Trees are part of the solution. If we were to reforest the world you begin to encounter other issues like land for farming(although agroforestry helps with this), land for solar farms/nuclear, etc. It is annoyingly complex. I would argue rewilding the land is more important for restoring biodiversity and reconnecting humans with nature. The carbon sequestration it provides is just an added touch.

This short little web game: https://www.roadto10gigatons.com/ illustrates the benefits and tradeoffs of carbon removal solutions (from trees to direct air capture tech).


I think we need to try everything to see what’s most cost-effective: every possible solution has to deal with the enormous scale of the problem — ~36 gigatons of CO2 emitted each year, and we need an effective 99.9% reduction in CO2 emissions sustained for the next millennium.

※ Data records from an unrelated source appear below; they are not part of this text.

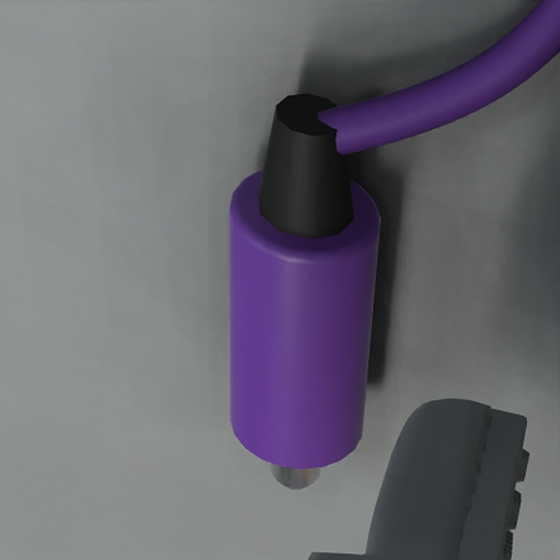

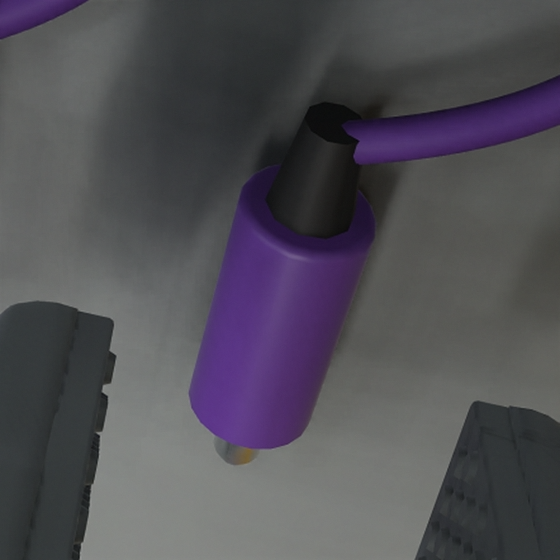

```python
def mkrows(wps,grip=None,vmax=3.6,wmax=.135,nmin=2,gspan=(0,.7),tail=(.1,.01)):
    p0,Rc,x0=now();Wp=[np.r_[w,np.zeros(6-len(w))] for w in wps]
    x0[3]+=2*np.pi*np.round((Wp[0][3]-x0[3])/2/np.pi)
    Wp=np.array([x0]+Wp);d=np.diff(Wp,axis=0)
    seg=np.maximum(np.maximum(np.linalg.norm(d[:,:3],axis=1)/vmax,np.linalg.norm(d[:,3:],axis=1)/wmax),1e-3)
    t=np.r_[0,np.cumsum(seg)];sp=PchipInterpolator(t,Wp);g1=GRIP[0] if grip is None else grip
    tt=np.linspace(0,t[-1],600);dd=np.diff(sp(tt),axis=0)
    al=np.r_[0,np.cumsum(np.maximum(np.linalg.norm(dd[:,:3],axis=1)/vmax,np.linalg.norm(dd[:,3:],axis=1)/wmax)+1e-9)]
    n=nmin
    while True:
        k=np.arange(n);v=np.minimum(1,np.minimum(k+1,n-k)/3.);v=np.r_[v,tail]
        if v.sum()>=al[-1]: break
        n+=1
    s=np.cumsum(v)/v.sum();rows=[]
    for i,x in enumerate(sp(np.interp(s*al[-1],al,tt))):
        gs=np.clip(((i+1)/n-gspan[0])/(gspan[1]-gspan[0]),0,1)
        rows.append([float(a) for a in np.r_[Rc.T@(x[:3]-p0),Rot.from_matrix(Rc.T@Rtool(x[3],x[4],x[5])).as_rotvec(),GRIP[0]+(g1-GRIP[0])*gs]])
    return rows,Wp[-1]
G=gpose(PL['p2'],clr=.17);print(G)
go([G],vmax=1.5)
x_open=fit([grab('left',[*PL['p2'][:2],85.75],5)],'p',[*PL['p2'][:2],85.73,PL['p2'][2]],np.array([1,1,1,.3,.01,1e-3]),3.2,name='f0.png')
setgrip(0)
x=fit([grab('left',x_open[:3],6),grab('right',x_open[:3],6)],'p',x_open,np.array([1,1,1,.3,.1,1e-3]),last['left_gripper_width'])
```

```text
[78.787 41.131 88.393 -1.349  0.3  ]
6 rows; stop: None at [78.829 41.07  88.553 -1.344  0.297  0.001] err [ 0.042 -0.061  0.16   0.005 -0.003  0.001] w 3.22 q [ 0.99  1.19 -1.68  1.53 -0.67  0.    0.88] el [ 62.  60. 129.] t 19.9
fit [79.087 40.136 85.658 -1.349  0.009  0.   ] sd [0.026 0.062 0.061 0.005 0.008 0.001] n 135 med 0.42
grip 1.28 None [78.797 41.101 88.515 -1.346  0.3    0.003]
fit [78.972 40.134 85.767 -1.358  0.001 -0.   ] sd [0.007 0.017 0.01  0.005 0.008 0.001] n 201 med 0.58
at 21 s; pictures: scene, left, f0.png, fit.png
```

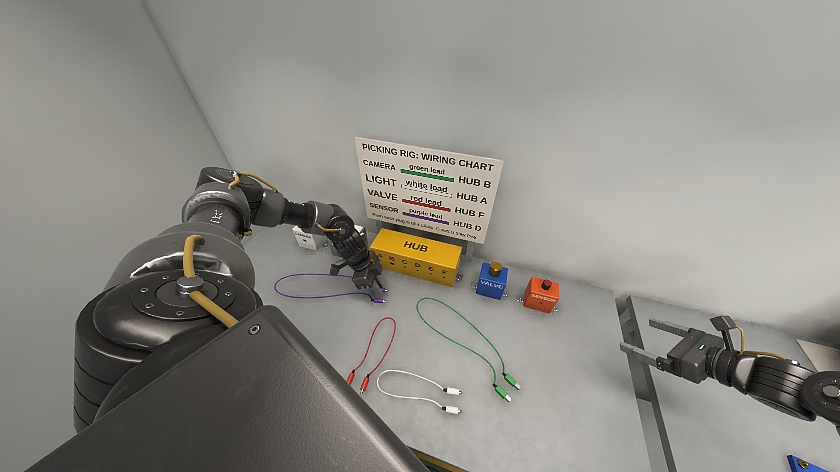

That last 9.9%[0] is going to be incredibly hard if it was an actual reduction rather than some other solution, so carbon capture is probably important.

But that means that even if planting trees is only 360 megatons/year — 1% of the ultimate problem — it can still be a big part of the solution.

Might get replaced (economically speaking) with something more direct, like Sabatier-process fuels, but for now it’s worth trying. (But all that said, trying must always have the possibility of the answer being “no”).

[0] Guestimate on the basis that last-percent is generally more difficult than first-percent, and how much comes from each sector.


I think it's more millions of years than decades.

And tree is a very short term solution, because they die and release all the carbon they absorbed as they rot.


This is true, but you can do it as a long term solution.

Just change a non-forest area into a forest area and keep it this way long term. Trees will die in this area but will be replaced by new trees automatically. So you have an amount of CO² bound to this forest long term.


Actually, rotting vegetation does not release all of its carbon. Soil mass actually increases, and soil carbon percentage goes up.

Plus, that carbon-rich soil can support much more biodiversity than a soil with low carbon.